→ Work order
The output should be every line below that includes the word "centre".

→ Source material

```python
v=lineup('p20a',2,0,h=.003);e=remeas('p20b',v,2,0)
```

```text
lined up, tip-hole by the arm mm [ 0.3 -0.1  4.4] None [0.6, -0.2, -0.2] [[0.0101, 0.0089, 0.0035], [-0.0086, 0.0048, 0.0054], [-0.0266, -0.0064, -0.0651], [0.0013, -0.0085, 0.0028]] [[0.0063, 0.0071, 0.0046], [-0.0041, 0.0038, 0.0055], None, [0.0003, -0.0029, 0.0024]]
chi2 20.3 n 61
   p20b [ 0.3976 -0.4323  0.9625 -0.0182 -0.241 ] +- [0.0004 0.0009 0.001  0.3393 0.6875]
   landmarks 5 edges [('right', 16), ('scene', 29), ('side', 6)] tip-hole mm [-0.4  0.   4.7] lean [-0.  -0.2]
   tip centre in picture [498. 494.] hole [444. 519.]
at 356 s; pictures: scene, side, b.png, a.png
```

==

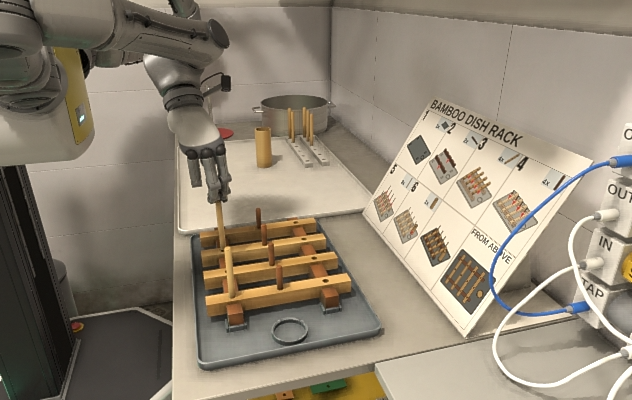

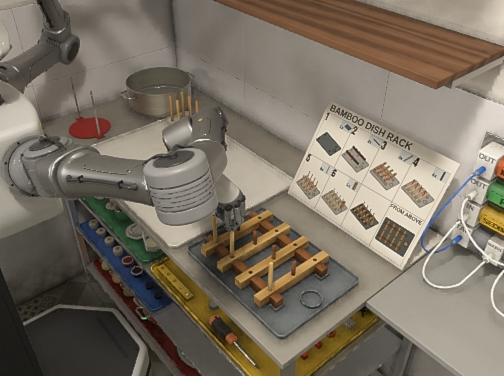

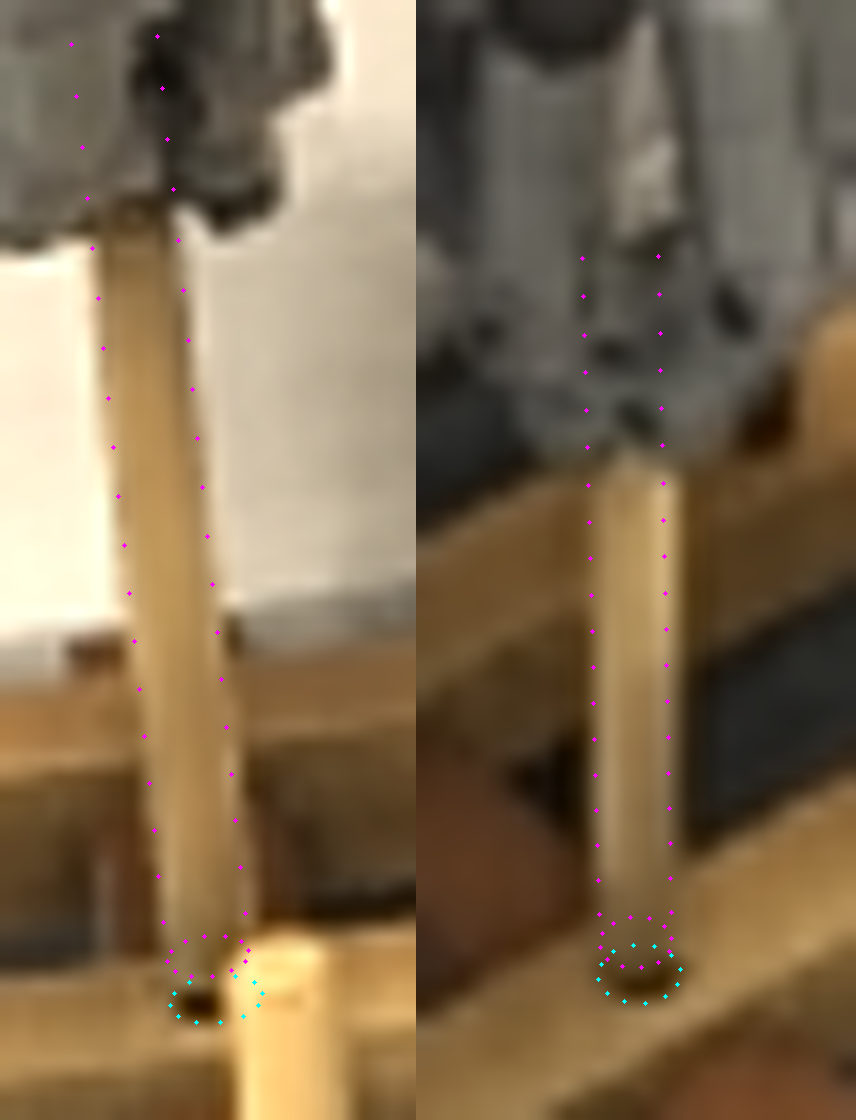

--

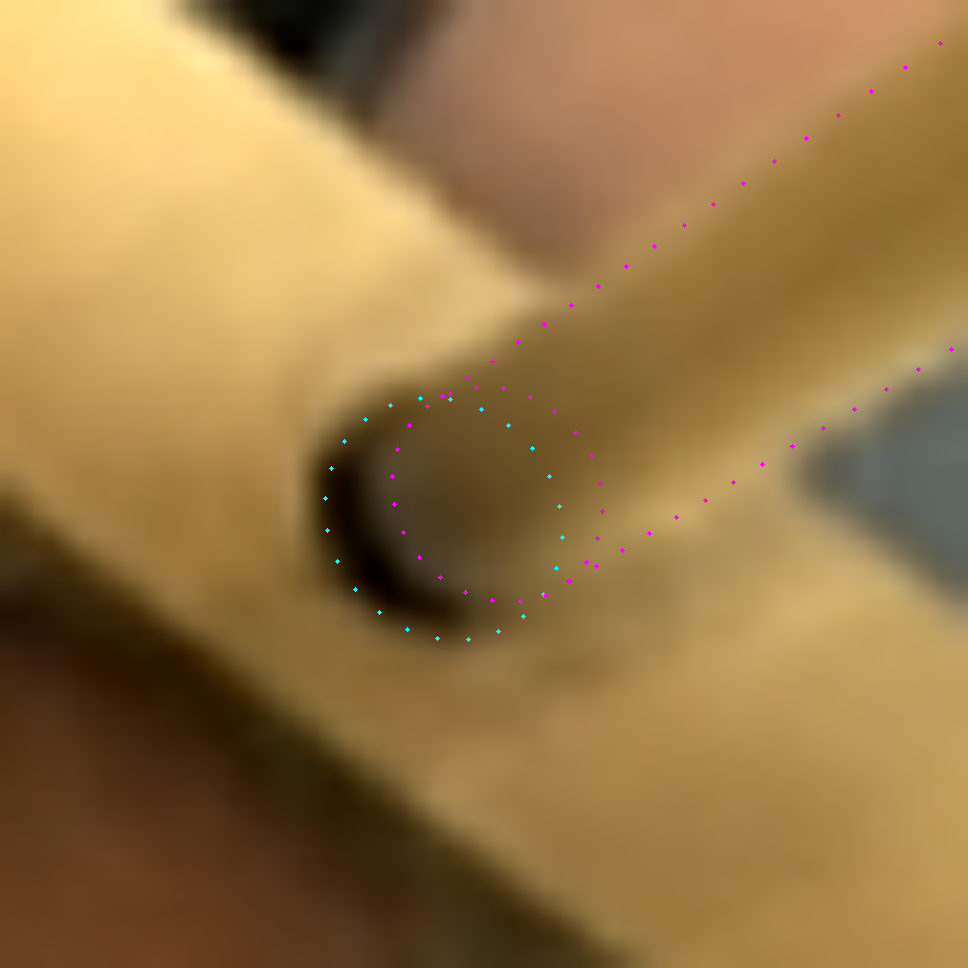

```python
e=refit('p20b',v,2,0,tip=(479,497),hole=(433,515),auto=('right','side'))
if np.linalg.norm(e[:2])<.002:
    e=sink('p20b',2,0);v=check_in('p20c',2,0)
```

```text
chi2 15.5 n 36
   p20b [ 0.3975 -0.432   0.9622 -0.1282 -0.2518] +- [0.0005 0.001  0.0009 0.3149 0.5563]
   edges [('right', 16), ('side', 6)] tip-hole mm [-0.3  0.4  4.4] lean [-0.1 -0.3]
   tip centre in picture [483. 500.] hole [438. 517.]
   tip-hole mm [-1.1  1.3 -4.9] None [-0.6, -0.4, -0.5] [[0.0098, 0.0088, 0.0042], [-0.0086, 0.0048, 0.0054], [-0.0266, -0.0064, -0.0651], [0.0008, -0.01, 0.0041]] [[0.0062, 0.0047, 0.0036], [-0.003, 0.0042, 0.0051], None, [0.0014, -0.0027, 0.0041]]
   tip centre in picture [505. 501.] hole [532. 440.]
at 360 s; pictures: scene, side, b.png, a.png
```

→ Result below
   tip centre in picture [498. 494.] hole [444. 519.]
   tip centre in picture [483. 500.] hole [438. 517.]
   tip centre in picture [505. 501.] hole [532. 440.]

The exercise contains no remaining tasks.